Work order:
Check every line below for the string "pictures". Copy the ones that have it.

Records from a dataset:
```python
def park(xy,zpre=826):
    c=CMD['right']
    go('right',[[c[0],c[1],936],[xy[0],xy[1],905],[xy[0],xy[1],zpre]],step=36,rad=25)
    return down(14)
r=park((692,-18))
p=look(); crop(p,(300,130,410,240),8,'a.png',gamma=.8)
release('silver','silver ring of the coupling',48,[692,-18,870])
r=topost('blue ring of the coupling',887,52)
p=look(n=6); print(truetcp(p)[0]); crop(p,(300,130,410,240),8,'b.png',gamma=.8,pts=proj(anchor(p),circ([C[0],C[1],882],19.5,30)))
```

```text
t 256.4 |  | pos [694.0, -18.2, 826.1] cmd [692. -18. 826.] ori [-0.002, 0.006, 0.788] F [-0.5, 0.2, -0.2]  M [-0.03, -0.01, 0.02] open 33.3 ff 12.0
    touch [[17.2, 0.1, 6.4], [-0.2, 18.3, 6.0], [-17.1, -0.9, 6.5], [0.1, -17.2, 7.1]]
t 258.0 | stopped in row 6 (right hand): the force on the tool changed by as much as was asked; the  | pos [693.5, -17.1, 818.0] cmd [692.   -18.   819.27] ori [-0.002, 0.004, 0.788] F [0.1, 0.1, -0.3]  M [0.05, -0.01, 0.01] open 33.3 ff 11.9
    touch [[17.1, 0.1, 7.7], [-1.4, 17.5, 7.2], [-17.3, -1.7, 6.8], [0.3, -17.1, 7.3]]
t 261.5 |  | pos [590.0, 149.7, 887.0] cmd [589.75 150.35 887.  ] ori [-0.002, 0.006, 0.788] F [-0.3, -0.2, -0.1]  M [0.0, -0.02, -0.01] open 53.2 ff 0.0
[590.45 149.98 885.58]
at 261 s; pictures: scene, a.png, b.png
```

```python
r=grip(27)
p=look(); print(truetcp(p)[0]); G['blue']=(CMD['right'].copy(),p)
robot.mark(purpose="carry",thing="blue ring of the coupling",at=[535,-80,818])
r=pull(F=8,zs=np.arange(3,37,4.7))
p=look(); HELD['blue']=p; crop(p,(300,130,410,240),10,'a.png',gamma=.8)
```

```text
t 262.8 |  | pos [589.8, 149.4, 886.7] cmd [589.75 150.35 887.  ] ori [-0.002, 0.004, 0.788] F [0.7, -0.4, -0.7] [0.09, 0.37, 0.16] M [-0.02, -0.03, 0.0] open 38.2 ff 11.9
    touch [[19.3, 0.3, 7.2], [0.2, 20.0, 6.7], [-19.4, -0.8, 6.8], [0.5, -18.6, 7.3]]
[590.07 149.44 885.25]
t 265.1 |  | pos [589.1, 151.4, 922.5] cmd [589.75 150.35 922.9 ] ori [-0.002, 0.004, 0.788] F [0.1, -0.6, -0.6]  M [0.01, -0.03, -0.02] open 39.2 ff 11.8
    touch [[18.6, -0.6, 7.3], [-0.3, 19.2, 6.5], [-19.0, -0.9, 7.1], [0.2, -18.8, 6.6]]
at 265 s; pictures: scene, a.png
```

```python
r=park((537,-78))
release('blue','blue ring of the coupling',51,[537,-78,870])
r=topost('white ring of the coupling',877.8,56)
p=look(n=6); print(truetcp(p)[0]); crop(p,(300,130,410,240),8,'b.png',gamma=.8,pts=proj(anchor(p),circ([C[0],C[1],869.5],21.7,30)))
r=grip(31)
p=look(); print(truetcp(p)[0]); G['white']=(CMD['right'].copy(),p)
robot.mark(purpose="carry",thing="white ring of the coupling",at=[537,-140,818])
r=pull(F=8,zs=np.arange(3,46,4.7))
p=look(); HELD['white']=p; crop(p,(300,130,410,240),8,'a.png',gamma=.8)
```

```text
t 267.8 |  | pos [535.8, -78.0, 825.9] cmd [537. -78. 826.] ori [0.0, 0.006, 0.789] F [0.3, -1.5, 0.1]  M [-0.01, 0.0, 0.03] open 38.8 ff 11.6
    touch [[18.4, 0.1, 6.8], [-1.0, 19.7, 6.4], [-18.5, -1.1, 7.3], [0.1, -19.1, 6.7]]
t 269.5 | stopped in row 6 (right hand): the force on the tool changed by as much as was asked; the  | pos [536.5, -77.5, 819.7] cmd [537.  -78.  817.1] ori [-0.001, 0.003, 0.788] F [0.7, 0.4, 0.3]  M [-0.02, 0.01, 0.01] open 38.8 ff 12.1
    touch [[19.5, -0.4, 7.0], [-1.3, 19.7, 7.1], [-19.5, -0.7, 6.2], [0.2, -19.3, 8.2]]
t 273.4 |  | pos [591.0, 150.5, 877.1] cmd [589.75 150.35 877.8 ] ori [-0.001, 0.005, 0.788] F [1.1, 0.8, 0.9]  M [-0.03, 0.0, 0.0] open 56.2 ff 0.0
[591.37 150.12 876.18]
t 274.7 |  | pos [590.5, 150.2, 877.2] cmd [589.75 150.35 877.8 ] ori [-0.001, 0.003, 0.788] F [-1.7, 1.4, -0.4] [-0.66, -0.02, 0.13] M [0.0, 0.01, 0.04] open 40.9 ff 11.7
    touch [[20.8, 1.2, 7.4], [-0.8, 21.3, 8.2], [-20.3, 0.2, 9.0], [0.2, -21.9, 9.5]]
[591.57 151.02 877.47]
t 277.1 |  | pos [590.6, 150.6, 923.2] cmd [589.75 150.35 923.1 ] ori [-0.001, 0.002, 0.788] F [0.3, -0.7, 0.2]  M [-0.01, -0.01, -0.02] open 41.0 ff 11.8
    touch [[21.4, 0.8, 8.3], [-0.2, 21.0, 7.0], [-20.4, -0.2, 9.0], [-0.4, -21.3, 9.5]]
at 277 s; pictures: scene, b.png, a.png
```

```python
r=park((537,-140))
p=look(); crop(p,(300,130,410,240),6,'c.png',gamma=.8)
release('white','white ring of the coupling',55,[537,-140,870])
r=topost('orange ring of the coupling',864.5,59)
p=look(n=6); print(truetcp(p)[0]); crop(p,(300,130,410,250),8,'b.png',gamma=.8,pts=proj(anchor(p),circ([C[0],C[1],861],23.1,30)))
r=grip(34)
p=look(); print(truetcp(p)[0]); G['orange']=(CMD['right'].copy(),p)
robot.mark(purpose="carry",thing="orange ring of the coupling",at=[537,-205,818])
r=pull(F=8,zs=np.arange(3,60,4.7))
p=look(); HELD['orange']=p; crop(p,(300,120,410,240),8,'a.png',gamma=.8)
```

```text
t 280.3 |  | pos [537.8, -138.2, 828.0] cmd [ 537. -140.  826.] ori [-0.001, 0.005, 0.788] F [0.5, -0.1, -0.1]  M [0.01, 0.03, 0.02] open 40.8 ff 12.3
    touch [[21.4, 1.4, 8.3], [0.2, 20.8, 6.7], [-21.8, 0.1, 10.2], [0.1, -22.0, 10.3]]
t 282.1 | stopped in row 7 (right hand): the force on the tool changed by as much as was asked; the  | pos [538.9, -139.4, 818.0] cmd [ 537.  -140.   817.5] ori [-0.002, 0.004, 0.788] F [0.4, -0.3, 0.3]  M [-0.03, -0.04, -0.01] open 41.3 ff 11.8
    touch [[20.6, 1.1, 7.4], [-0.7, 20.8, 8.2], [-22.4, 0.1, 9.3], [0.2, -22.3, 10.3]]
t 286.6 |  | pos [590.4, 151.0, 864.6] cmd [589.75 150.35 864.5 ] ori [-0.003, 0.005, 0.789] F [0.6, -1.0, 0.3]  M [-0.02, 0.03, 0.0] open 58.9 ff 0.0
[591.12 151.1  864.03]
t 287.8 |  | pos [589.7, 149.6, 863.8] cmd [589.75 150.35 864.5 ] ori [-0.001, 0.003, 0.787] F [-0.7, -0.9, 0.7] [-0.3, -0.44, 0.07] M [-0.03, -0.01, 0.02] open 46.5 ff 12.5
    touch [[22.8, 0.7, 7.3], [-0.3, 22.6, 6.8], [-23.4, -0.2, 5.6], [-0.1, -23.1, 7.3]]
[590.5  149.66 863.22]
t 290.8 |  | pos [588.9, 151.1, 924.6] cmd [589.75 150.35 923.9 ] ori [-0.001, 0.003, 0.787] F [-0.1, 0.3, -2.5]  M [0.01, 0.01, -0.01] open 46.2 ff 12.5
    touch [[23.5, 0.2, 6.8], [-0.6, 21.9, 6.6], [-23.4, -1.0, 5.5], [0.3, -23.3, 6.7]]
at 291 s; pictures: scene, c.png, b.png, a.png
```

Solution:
at 261 s; pictures: scene, a.png, b.png
at 265 s; pictures: scene, a.png
at 277 s; pictures: scene, b.png, a.png
at 291 s; pictures: scene, c.png, b.png, a.png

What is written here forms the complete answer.